Supreme Court Blocks OSHA Vaccine Requirement – The United States Supreme Court issued a stay in the case of National Federation of Independent Business, et. al. v. US Department of Labor, Occupational Safety and Health Administration, et. al. preventing implementation of a requirement in the emergency temporary standard (ETS) issued by the Occupational Safety and Health Administration (OSHA) that employees who work for employers with at least one hundred employees need either to be vaccinated against COVID-19 or be tested weekly and wear masks.
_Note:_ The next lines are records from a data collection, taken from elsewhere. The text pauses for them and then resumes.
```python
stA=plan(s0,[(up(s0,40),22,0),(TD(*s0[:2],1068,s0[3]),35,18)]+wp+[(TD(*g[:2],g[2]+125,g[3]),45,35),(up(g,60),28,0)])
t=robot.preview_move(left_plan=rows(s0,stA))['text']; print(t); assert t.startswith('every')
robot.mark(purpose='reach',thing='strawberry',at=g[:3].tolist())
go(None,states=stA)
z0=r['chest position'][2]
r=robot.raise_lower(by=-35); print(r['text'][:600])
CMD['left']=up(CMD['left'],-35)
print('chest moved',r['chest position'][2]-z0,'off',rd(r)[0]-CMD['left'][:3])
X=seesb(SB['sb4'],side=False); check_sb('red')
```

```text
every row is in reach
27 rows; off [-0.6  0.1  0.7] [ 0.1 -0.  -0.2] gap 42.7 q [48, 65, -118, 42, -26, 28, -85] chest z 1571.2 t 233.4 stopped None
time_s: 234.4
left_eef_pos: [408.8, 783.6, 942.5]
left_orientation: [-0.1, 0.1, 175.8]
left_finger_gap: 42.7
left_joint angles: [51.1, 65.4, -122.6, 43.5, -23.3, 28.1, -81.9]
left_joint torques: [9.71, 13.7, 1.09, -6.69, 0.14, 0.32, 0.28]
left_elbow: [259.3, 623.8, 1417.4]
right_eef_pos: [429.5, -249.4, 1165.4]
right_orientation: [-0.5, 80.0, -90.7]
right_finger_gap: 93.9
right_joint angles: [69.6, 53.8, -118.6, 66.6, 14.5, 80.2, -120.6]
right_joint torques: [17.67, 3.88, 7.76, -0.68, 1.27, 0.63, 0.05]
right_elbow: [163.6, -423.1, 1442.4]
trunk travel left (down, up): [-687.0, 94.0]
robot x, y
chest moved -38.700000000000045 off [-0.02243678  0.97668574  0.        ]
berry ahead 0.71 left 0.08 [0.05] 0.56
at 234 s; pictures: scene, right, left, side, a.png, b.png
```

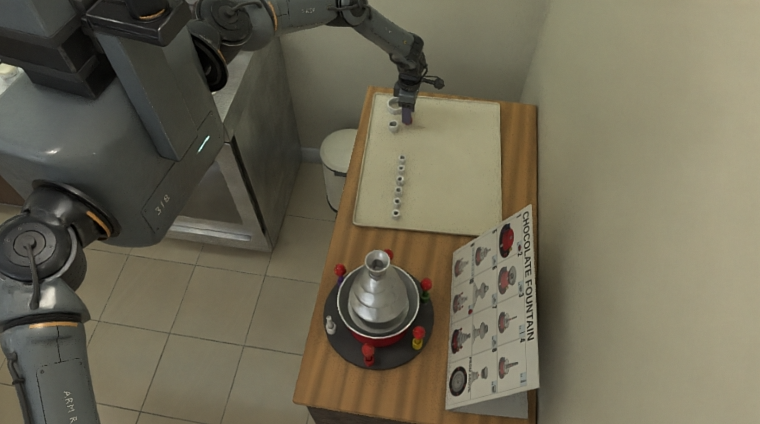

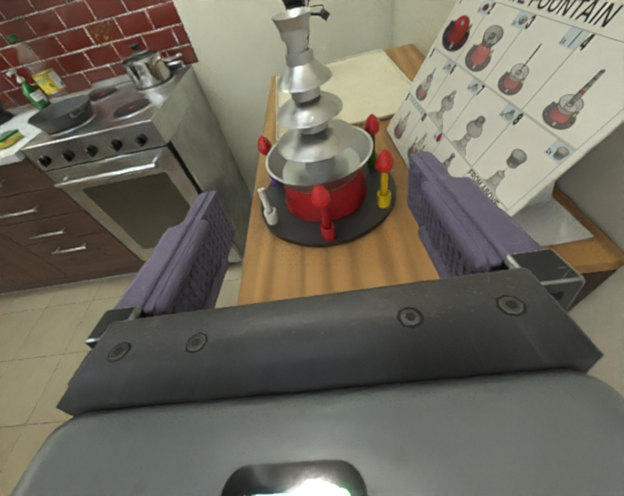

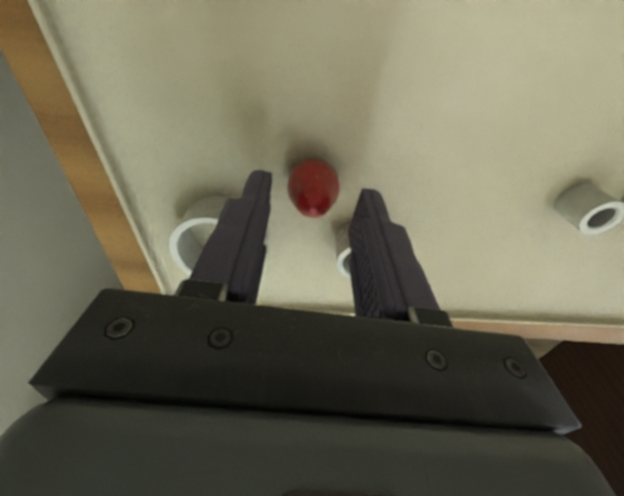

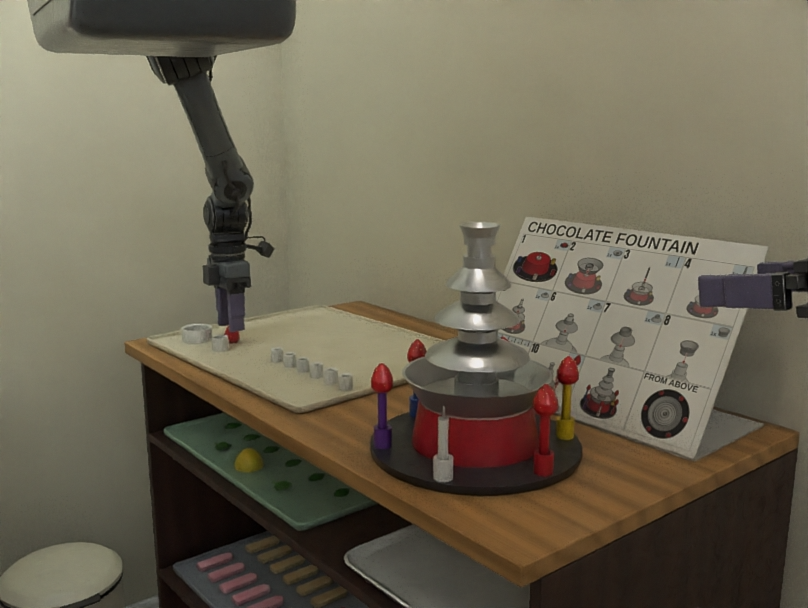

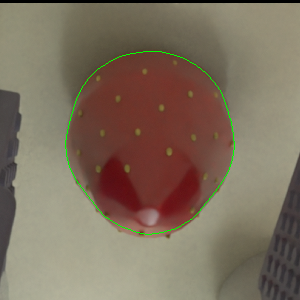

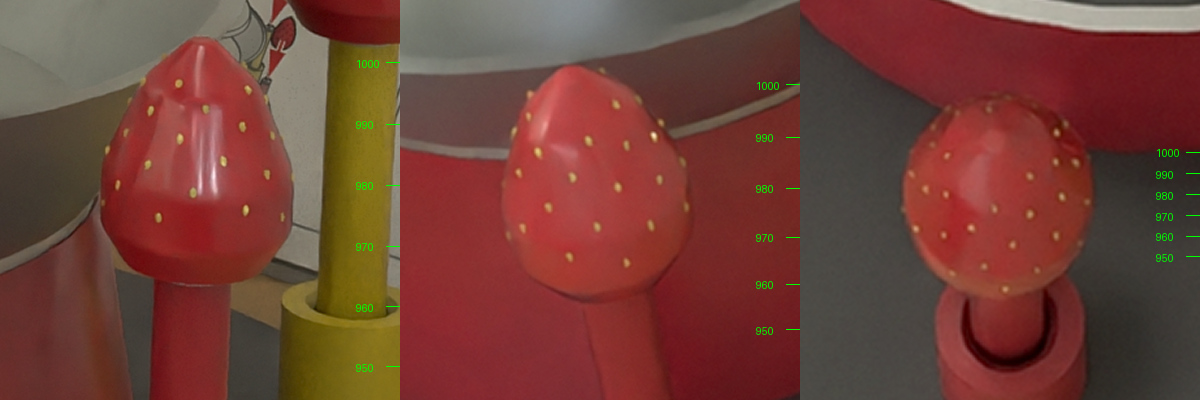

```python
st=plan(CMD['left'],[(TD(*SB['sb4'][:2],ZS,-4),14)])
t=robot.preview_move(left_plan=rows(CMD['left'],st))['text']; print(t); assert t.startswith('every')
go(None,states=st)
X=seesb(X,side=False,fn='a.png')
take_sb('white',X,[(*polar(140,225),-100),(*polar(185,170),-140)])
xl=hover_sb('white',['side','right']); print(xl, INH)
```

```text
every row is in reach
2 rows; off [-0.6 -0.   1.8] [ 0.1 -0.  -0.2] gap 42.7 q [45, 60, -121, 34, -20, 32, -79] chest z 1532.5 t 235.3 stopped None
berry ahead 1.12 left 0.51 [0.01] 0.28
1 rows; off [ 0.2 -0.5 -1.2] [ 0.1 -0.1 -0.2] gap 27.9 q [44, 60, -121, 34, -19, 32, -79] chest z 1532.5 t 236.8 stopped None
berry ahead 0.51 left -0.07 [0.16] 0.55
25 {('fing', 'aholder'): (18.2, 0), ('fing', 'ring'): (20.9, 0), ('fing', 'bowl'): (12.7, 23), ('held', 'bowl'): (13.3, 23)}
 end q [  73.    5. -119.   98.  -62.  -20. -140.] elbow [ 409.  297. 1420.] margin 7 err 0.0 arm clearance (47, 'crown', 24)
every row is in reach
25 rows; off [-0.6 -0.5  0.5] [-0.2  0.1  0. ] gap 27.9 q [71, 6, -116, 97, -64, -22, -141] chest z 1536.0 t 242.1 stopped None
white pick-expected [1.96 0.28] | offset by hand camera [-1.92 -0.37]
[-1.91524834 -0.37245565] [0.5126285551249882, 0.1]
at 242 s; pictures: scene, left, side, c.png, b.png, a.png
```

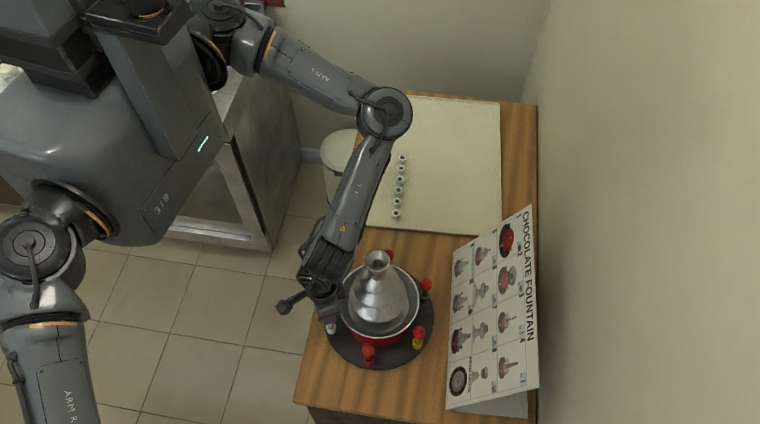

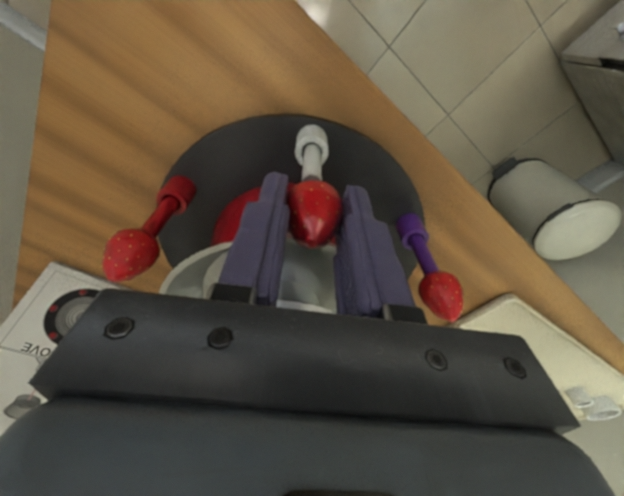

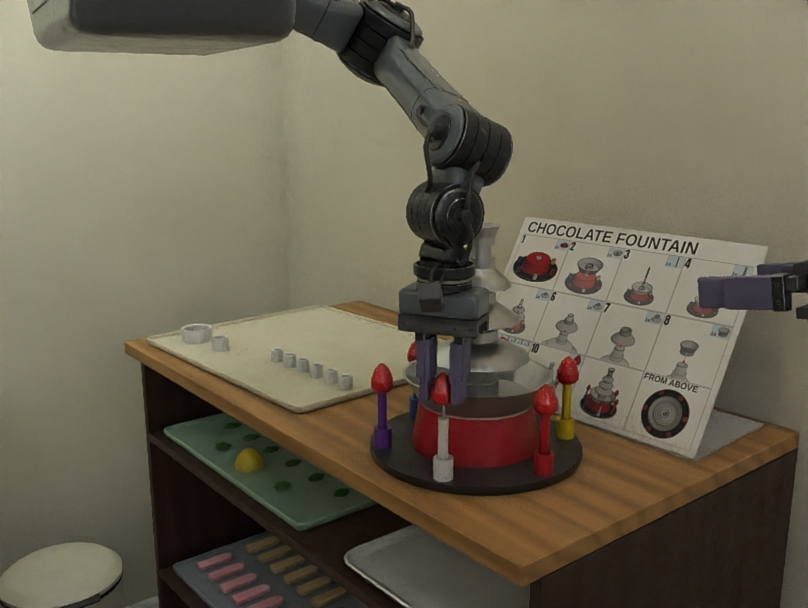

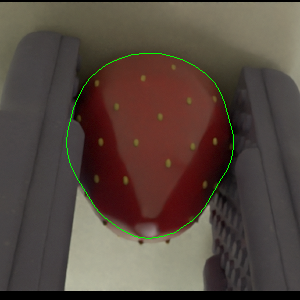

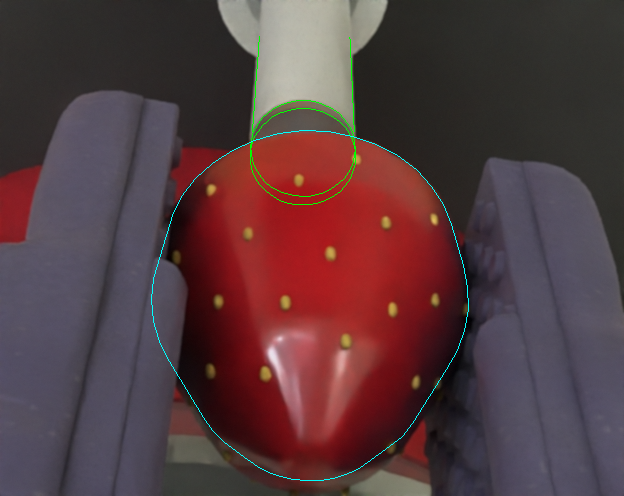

In finding that OSHA lacked the statutory authority to issue the ETS, which was estimated to impact about 84 million employees, the Supreme Court majority stated the OSHA “Act empowers the Secretary [of Labor] to set workplace safety standards, not broad public health measures” and that this would be “a significant encroachment into the lives – and health – of a vast number of employees.” While the risk of COVID-19 occurs in many workplaces, the majority advised that “it is not an occupational hazard in most.”
Although the majority believed that the ETS would be a significant increase in OSHA’s regulatory authority absent clear authorization from Congress, it did indicate that “Where the virus poses a special danger because of the particular features of an employee’s job or workplace, targeted regulations are plainly permissible.” The majority cited the following two examples where OSHA could issue regulations due to the occupation-specific risks related to COVID-19 – researchers who work with the COVID-10 virus and those who work in “particularly crowded or cramped environments.” The majority distinguished those workplaces from the “everyday risk of contracting COVID-19 that all face.” The majority believed that the action by OSHA was unprecedented, and it had never “adopted a broad public health regulation of this kind – addressing a threat that is untethered, in any causal sense, from the workplace.”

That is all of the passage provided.